Żeby tylko nie ukradli pomnika...
Pilotażowy program znakowania metalowych pomników i innych obiektów tzw. metodą DNA realizowany jest w Kielcach. Oznakowane tą metodą metale policja może zidentyfikować nawet po przetopieniu. We wtorek zabezpieczono poświęcony ofiarom terroryzmu pomnik Homo Homini.
Złodzieje wcześniej ukradli dwie metalowe litery sprzed pomnika, próbowali też wyrwać jedną z tablic, na których upamiętniono miasta, w których doszło do ataków terrorystycznych. Ponadto, w ostatnim czasie w Kielcach okradziono z symboli narodowych i liter grobowiec zamordowanego przez hitlerowców prezydenta miasta Stefana Artwińskiego. Przestępcy skradli też laskę z pomnika Jana Karskiego.

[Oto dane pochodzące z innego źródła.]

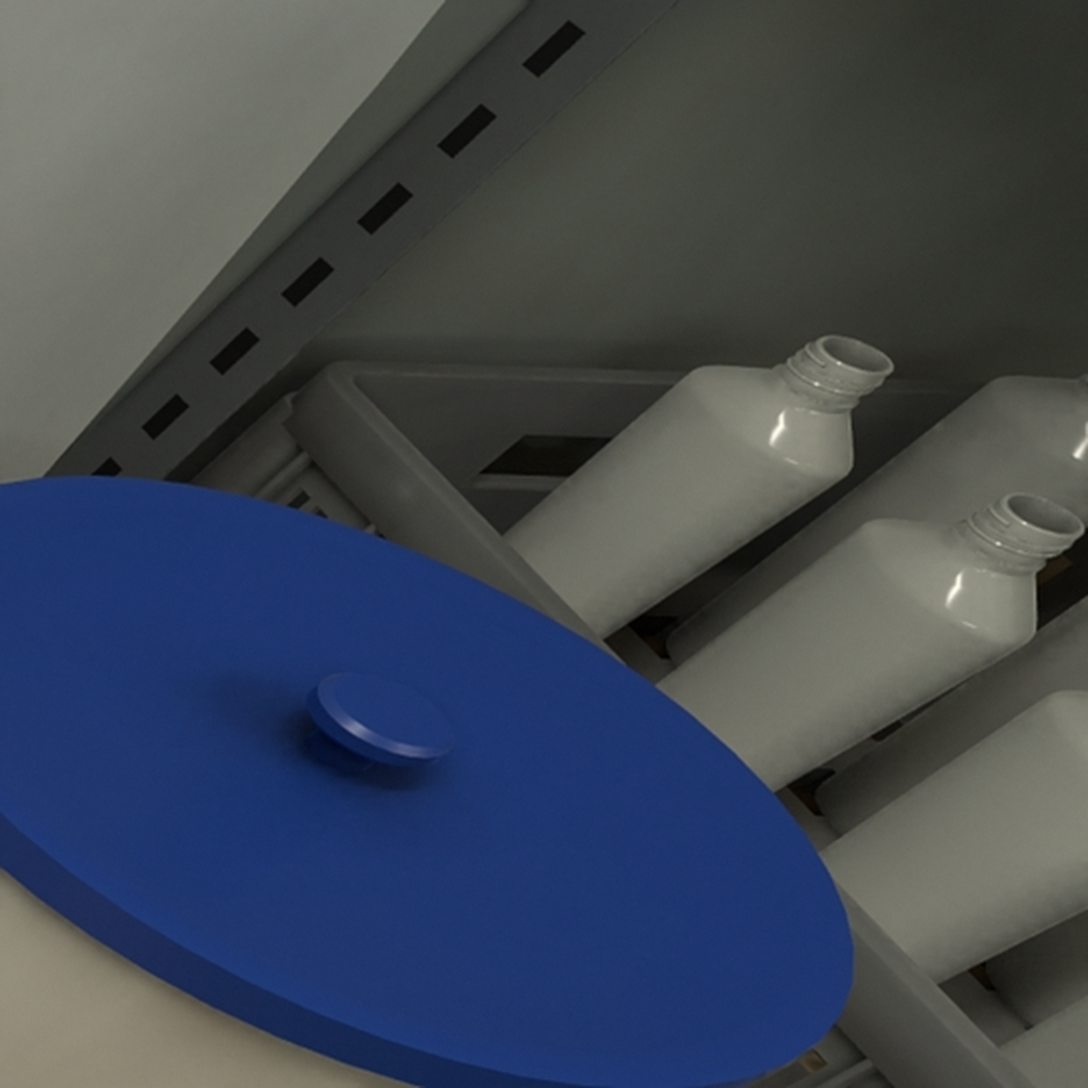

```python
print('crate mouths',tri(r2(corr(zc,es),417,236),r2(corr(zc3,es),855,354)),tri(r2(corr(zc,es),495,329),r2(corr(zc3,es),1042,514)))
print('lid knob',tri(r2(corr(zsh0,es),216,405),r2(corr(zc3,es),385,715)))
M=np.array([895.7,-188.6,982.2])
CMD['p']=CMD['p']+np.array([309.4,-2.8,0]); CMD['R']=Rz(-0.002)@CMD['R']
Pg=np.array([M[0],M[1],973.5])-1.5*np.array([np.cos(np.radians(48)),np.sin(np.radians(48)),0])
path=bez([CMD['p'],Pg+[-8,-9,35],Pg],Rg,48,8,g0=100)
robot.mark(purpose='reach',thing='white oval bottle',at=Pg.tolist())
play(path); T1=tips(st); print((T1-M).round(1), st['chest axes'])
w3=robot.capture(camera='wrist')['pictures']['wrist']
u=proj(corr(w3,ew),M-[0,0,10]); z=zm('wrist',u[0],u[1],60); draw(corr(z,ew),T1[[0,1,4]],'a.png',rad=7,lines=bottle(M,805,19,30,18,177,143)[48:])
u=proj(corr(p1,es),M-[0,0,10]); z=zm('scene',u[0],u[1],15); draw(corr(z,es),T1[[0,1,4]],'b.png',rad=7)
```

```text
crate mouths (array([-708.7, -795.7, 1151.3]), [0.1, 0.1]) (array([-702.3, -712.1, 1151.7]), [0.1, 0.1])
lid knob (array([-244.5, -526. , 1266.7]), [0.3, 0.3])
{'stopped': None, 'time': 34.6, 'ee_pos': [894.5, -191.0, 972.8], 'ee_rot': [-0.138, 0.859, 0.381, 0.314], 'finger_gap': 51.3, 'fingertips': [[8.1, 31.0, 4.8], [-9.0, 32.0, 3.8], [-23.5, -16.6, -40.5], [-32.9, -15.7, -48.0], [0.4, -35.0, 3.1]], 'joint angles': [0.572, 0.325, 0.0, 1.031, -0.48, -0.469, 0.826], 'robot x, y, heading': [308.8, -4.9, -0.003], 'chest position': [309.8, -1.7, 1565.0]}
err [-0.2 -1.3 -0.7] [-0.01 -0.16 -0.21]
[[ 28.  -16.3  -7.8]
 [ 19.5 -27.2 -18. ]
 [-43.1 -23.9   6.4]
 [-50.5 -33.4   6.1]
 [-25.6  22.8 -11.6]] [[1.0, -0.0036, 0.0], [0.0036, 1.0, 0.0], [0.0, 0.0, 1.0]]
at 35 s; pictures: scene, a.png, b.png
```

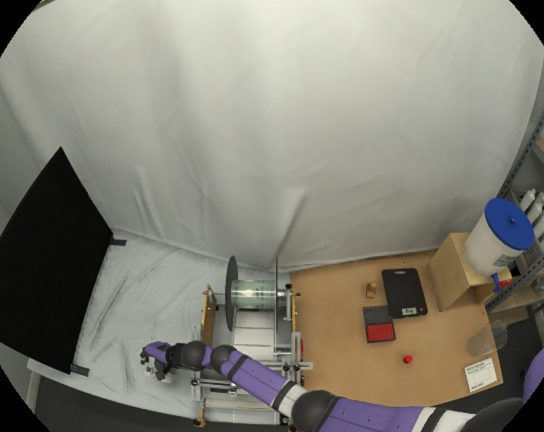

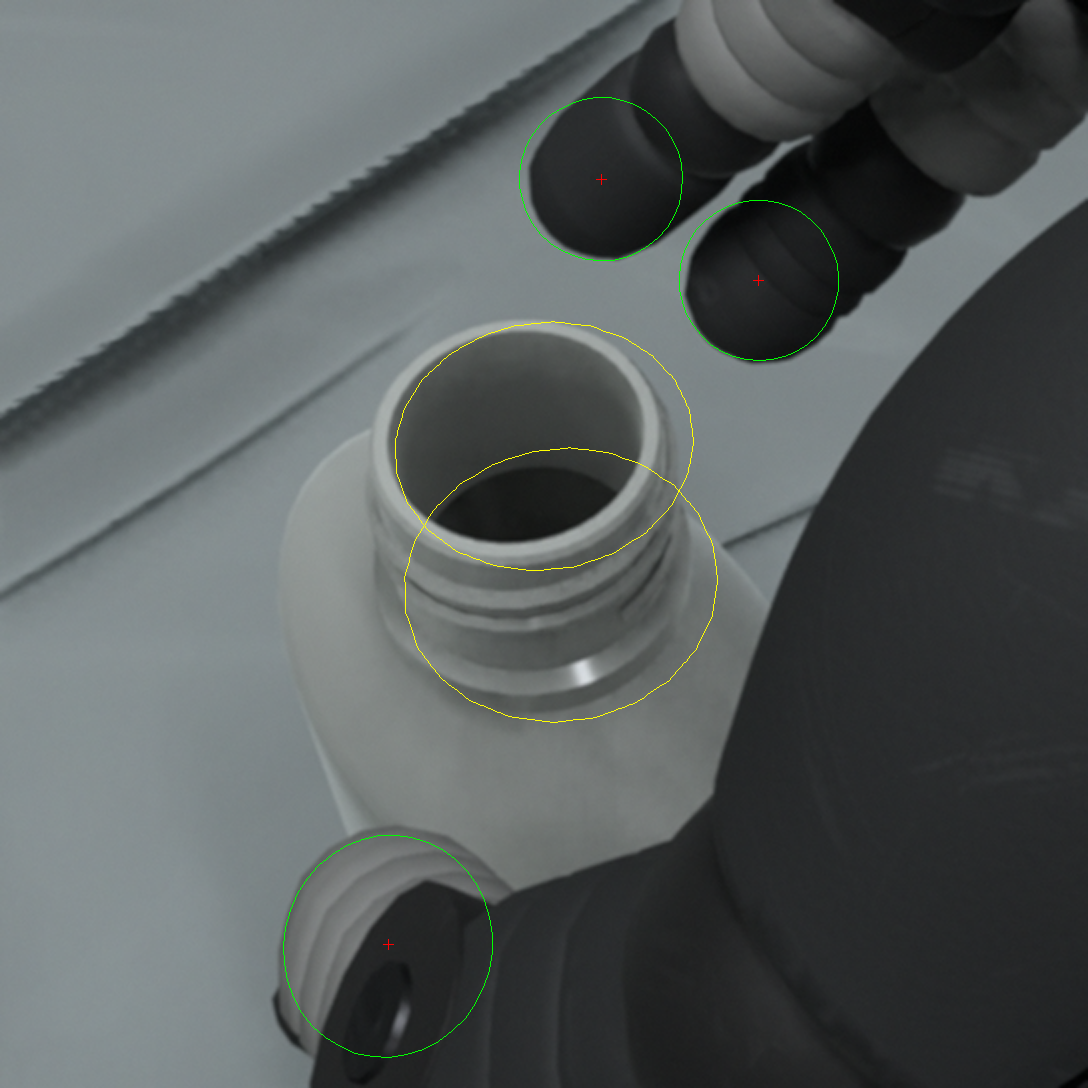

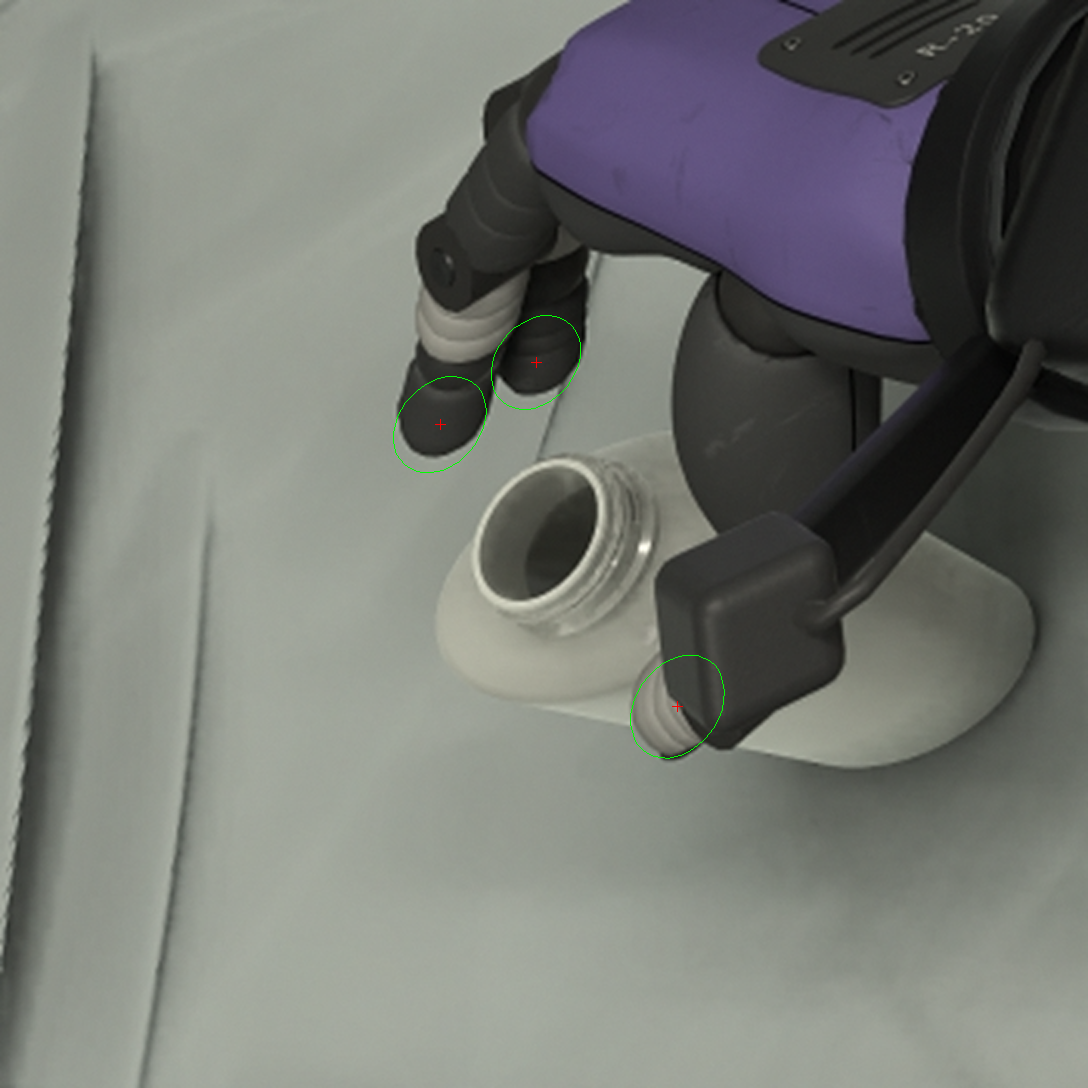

Marek Nowak z firmy znakującej przedmioty metodą DNA powiedział, że Kielce są pierwszym miastem, którego władze postanowiły wydać zdecydowaną walkę złodziejom metali. Ta metoda stosowana jest już w Polsce m.in. na kolei.
W pierwszym etapie zostanie oznakowanych 47 pomników i innych obiektów, co będzie kosztowało 21 tys. zł. Oznakowano już m.in. popiersia najważniejszych twórców XX wieku w Alei Sław. W drugiej kolejności mają zostać oznakowane zabytkowe nagrobki na Cmentarzu Starym, wykonane z metali kolorowych.
"Środek jest odporny na próby zatarcia śladów metodami mechanicznymi, metodą chemiczną, termiczną - nawet po przetopieniu policja przy pomocy specjalnych czytników jest w stanie zidentyfikować, skąd pochodzi metal" - podkreśla pełnomocnik prezydenta ds. bezpieczeństwa Krzysztof Przybylski.
Zdaniem szefa kieleckiej policji Roberta Dybki, znakowanie DNA jest jedną z najlepszych metod pozwalających na identyfikację metalu. Komendant jest przekonany, że jej zastosowanie pozwoli na ograniczenie kradzieży oraz podniesienie skuteczności ścigania sprawców. Dużo skuteczniejsze będą też kontrole punktów skupu metali.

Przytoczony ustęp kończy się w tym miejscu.